Nachdem wir uns bewiesen haben und gezeigt, dass wir diese Privilegien verdienen.

Ich unterstütze die Forderungen meiner Generation an die Arbeitgeber, jedoch erst dann, wenn wir ein Recht darauf haben.

Und das haben wir, meiner Meinung nach, nicht, wenn wir frisch von der Uni kommen.


* Jodie Ann Ernsting hat vor einem Jahr Abitur am Hans Ehrenberg Gymnasium in Bielefeld gemacht und schreibt hier über Impressionen der Jugend nach dem Abitur und auf der Suche nach dem Weg der Generation Y. Jodie studiert in Bielefeld Germanistik. Ihr Beitrag in diesem Blog für die Blogparade zur Vollbeschäftigung erschien in der Frankfurter Allgemeinen Sonntagszeitung am 5. Mai 2013.

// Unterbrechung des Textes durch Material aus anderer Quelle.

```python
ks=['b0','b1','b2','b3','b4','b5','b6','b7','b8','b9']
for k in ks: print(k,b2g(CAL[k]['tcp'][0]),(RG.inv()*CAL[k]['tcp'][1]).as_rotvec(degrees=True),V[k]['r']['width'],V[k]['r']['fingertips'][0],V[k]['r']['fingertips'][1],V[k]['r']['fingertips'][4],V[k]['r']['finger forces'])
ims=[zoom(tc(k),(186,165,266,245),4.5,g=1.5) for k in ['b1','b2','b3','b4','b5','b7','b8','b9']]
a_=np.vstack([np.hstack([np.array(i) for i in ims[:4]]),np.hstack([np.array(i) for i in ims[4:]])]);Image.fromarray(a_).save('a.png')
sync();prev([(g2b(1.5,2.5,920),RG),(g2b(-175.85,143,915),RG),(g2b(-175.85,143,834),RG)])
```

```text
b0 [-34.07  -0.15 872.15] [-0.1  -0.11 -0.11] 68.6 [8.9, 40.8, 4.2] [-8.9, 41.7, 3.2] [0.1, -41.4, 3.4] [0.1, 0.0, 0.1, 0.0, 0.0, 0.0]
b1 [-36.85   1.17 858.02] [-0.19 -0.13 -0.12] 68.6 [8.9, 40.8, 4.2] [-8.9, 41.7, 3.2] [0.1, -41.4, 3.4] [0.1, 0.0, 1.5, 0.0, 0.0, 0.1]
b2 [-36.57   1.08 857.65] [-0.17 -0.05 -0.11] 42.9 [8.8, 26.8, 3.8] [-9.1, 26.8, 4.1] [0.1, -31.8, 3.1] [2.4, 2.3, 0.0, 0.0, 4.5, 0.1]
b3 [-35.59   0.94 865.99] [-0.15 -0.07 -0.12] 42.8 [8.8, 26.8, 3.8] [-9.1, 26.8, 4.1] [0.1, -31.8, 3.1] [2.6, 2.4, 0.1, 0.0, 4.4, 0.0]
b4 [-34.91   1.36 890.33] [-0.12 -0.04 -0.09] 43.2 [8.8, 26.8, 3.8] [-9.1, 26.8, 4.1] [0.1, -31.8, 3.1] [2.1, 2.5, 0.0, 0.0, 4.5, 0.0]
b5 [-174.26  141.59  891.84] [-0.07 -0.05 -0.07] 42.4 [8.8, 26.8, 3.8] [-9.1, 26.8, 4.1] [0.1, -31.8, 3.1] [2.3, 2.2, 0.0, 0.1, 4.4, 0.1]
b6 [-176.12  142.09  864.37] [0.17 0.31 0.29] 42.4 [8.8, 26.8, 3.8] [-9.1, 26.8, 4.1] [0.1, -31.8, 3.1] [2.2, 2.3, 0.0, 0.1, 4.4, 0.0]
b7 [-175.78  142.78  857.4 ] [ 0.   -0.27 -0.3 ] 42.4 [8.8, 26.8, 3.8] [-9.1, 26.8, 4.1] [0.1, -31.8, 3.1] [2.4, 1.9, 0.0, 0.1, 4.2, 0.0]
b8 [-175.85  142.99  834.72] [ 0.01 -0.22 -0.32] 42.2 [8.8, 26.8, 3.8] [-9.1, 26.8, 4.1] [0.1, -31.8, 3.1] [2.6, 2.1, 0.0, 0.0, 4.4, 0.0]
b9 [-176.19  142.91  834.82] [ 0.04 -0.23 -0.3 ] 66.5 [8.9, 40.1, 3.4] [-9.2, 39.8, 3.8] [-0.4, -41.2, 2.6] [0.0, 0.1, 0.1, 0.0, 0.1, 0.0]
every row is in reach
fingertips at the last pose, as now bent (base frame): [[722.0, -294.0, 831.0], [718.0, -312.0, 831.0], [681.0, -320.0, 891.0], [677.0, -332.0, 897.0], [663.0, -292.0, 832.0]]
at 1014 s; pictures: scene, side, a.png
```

Carina September 12, 2014 um 10:21 Uhr

Man könnte natürlich dagegenhalten, dass wir nie wieder so viele Freiheiten besitzen werden wie während dem Studium – also, außer später in Rente. Wer also während seiner Studienzeit 365 Tage im Jahr an seiner Karriere arbeitet, den Lebenslauf begradigt und optimiert – der verpasst eigentlich das Leben. Das was, Persönlichkeit bildet. Und Erinnerungen schenkt für die Zeit, in der sich der Verstand schon langsam wieder verabschiedet.

‚Frisch‘ von der Uni, im Sinne von ’nie gearbeitet, keine Praktika, nichts geleistet‘ kommt meiner Erfahrung nach heute ohnehin kaum jemand mehr. Zumal das eine Jahr ‚Erholung‘ in den USA von vielen Arbeitgebern als wertvolle Auslandserfahrung gerechnet wird, deren Fehlen im Lebenslauf auch schon wieder Abzugspunkte gibt.

tl;dr:
Natürlich ist es wichtig, auch während Ausbildung & Studium schon etwas über den eigenen Tellerrand zu schauen und Arbeitserfahrung zu sammeln – sich bereits in dieser Zeit schon vollständig in Arbeit zu verlieren, halte ich allerdings für genauso gefährlich wie völliges Nichtstun.

(Der Fachkräftemangel ist übrigens ein modernes Märchen- sprechen Sie mal mit anderen Uni-Alumni darüber, wie lange diese in der Regel nach einer Stelle gesucht haben, wenn Sie nicht schon während des Studiums mit ihrem künftigen Arbeitgeber zusammengearbeitet haben.)